Between 720 million and 635 million years ago, Earth may have experienced one of the most extreme climate episodes in its history. During this time, known as Snowball Earth, ice sheets are thought to have spread from the poles all the way to the tropics, possibly covering most of the planet’s oceans and continents.
Geologists know this because ancient rocks found at low latitudes carry unmistakable traces of glaciers—evidence that ice once existed in regions that are warm today.
Scientists have long believed that the freeze intensified because of the ice-albedo feedback, a process in which expanding ice reflects more sunlight back into space. The brighter the planet becomes, the less heat it absorbs, allowing ice to spread even further.
However, this explanation might not tell the whole story. A new modeling study suggests that salt left behind on sea ice could have made the planet even brighter and colder as global glaciation began.
“Our results suggest that salt precipitation may have played a role in shaping the early climate of Snowball Earth,” the study authors note.
Freezing oceans may have created a reflective salt crust
The mechanism begins with how seawater freezes. Ocean water contains dissolved salts, and when ice forms, most of these salts are pushed out of the crystal structure. Some of them remain trapped inside tiny pockets of concentrated salty liquid known as brine.
In extremely cold environments, this brine can eventually crystallize, leaving solid salt behind. The researchers propose that during a Snowball Earth phase, this process could have happened over vast regions of sea ice exposed to the atmosphere.
Another key process is sublimation, where ice turns directly into water vapor without melting first. Under the dry and frigid conditions expected on a Snowball Earth, large areas of ice may have gradually sublimated.
When that happened, the salt trapped within the ice would not disappear with it. Instead, it would remain on the surface as fine crystals forming a pale, reflective coating. This is because salt crystals can reflect sunlight efficiently, such deposits might have increased the planet’s overall brightness.
In climate science, the more sunlight reflected away from Earth, the less heat remains to warm the surface, encouraging even more ice formation.
To examine how important this effect might be, “we implement a feedback mechanism with proposed relevance for Snowball Earth in a simple climate model, a salt–albedo feedback,” the researchers from UiT (The Arctic University of Norway) note.
Results from the climate model
The simulations showed that once salt began accumulating on the ice surface, it amplified the cooling already taking place during the early stages of global glaciation.
In other words, the salt layer acted like an extra boost to the freezing process, helping push Earth toward a deeper frozen state.
The model also suggested that this salty surface could have made the planet more resistant to warming.

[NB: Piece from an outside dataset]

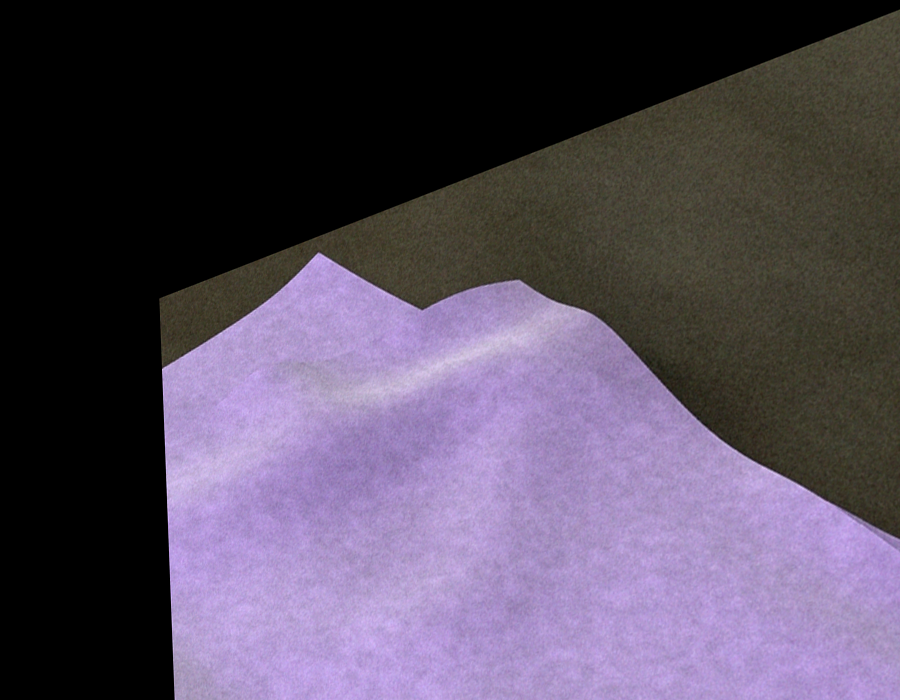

Compared with simulations that only included traditional ice reflectivity, the version with salt deposits required much stronger warming before the frozen planet could begin to thaw.
“We have shown that a salt-albedo feedback introduces two coexisting Snowball Earth states in a simple climate model, one with a lag deposit of salt crystals and one without, where the former is significantly colder,” the study authors said.
The researchers also note that the colder state may better match geological evidence from the Neoproterozoic era, when Snowball Earth events are believed to have occurred.
Future studies using more detailed climate models will explore how these processes interact and whether the salt effect remains strong under more realistic conditions.
“Our results highlight salt precipitation as an important physical process that warrants further research in future modeling studies of Snowball Earth,” the study authors concluded.
The study is published in the journal Climate of the Past.